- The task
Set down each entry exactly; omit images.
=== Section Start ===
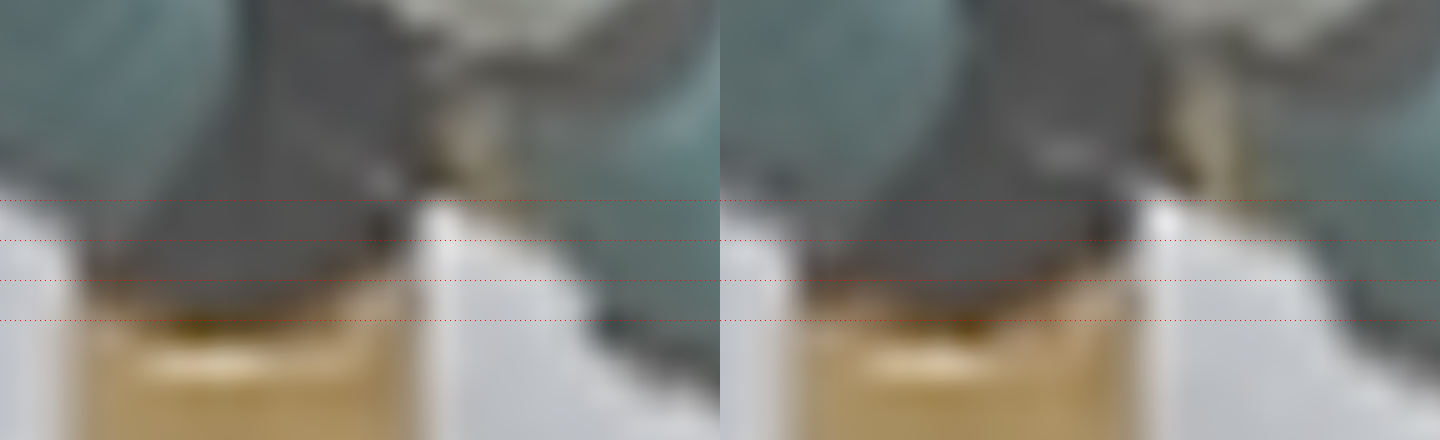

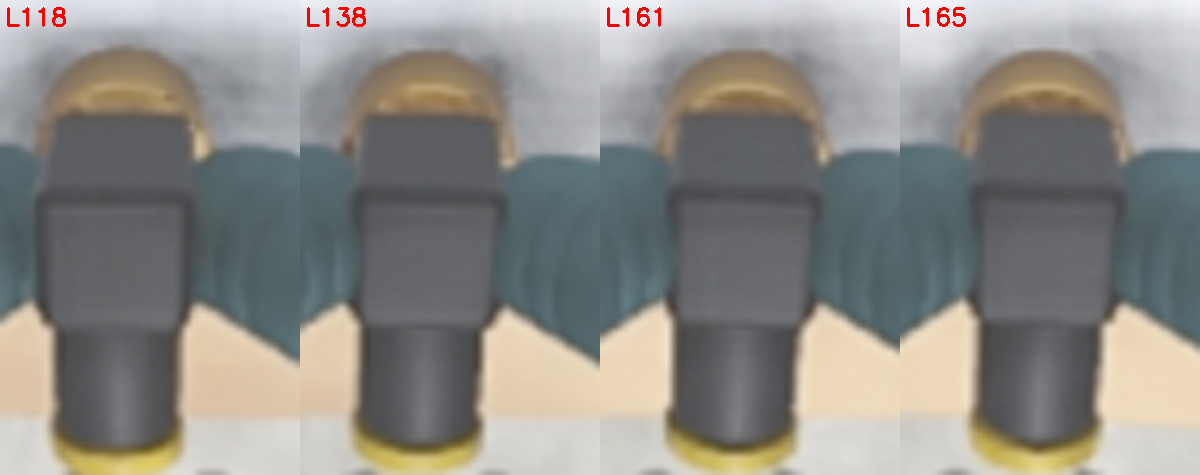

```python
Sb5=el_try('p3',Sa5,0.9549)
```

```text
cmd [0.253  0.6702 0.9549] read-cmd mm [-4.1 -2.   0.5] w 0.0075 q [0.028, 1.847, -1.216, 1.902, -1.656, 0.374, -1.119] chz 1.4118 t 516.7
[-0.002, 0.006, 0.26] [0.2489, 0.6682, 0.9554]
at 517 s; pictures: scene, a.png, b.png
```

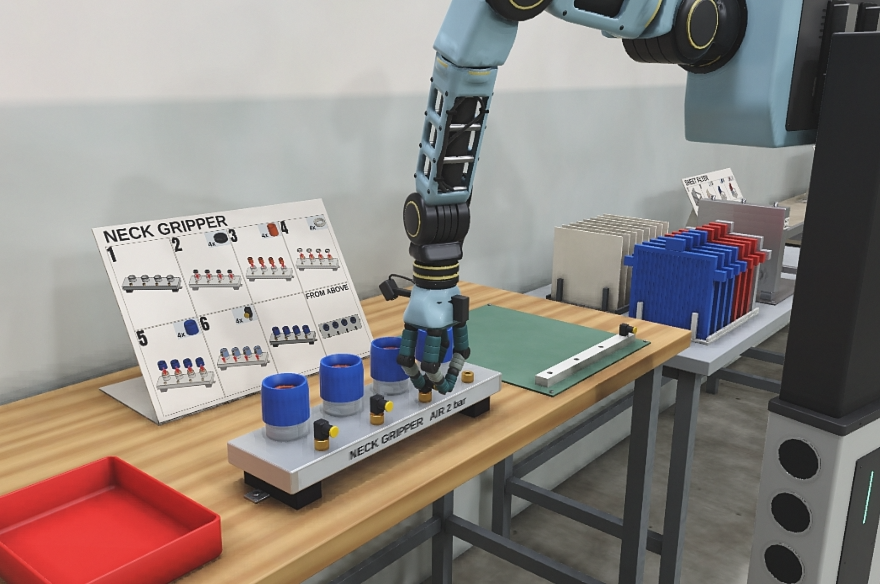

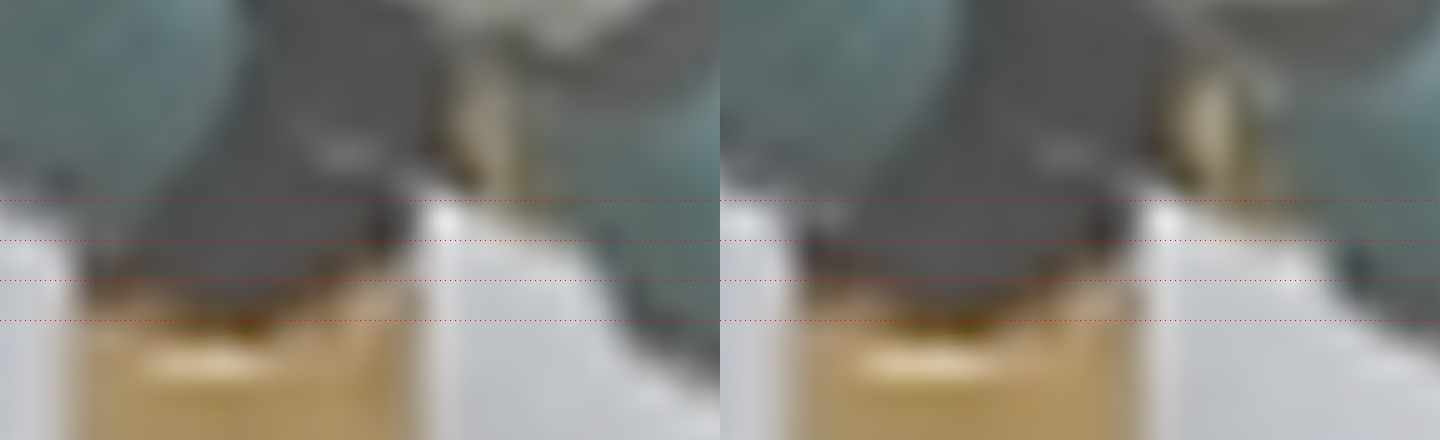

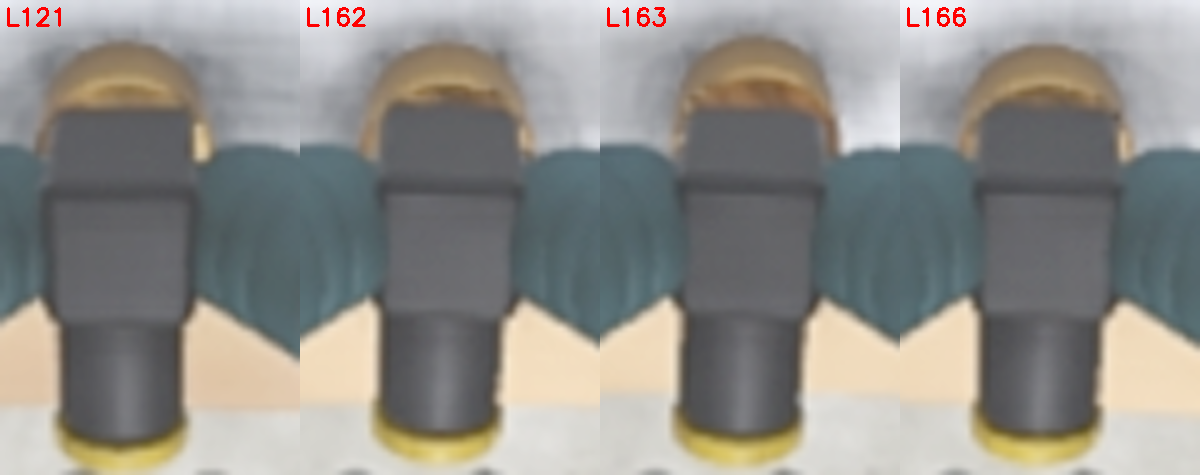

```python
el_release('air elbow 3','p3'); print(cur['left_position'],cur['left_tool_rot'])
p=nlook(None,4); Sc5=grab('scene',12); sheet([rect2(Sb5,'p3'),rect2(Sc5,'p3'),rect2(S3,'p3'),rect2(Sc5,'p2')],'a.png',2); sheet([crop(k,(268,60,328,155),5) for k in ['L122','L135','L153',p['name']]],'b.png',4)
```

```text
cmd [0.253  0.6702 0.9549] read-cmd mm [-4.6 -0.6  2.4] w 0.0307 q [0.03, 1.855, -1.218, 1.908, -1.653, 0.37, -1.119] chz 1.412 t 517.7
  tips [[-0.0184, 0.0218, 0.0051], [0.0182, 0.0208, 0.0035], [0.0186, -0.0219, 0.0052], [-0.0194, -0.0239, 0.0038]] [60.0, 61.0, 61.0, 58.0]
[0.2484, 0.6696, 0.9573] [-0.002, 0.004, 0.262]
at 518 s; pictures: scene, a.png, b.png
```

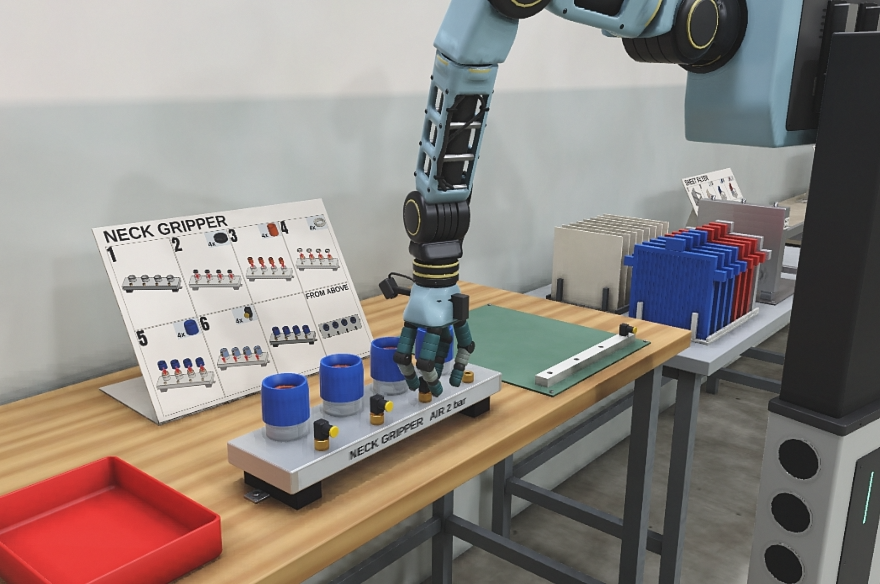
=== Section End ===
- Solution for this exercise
```python
Sb5=el_try('p3',Sa5,0.9549)
```

```text
cmd [0.253  0.6702 0.9549] read-cmd mm [-4.1 -2.   0.5] w 0.0075 q [0.028, 1.847, -1.216, 1.902, -1.656, 0.374, -1.119] chz 1.4118 t 516.7
[-0.002, 0.006, 0.26] [0.2489, 0.6682, 0.9554]
at 517 s; pictures: scene, a.png, b.png
```




```python
el_release('air elbow 3','p3'); print(cur['left_position'],cur['left_tool_rot'])
p=nlook(None,4); Sc5=grab('scene',12); sheet([rect2(Sb5,'p3'),rect2(Sc5,'p3'),rect2(S3,'p3'),rect2(Sc5,'p2')],'a.png',2); sheet([crop(k,(268,60,328,155),5) for k in ['L122','L135','L153',p['name']]],'b.png',4)
```

```text
cmd [0.253  0.6702 0.9549] read-cmd mm [-4.6 -0.6  2.4] w 0.0307 q [0.03, 1.855, -1.218, 1.908, -1.653, 0.37, -1.119] chz 1.412 t 517.7
  tips [[-0.0184, 0.0218, 0.0051], [0.0182, 0.0208, 0.0035], [0.0186, -0.0219, 0.0052], [-0.0194, -0.0239, 0.0038]] [60.0, 61.0, 61.0, 58.0]
[0.2484, 0.6696, 0.9573] [-0.002, 0.004, 0.262]
at 518 s; pictures: scene, a.png, b.png
```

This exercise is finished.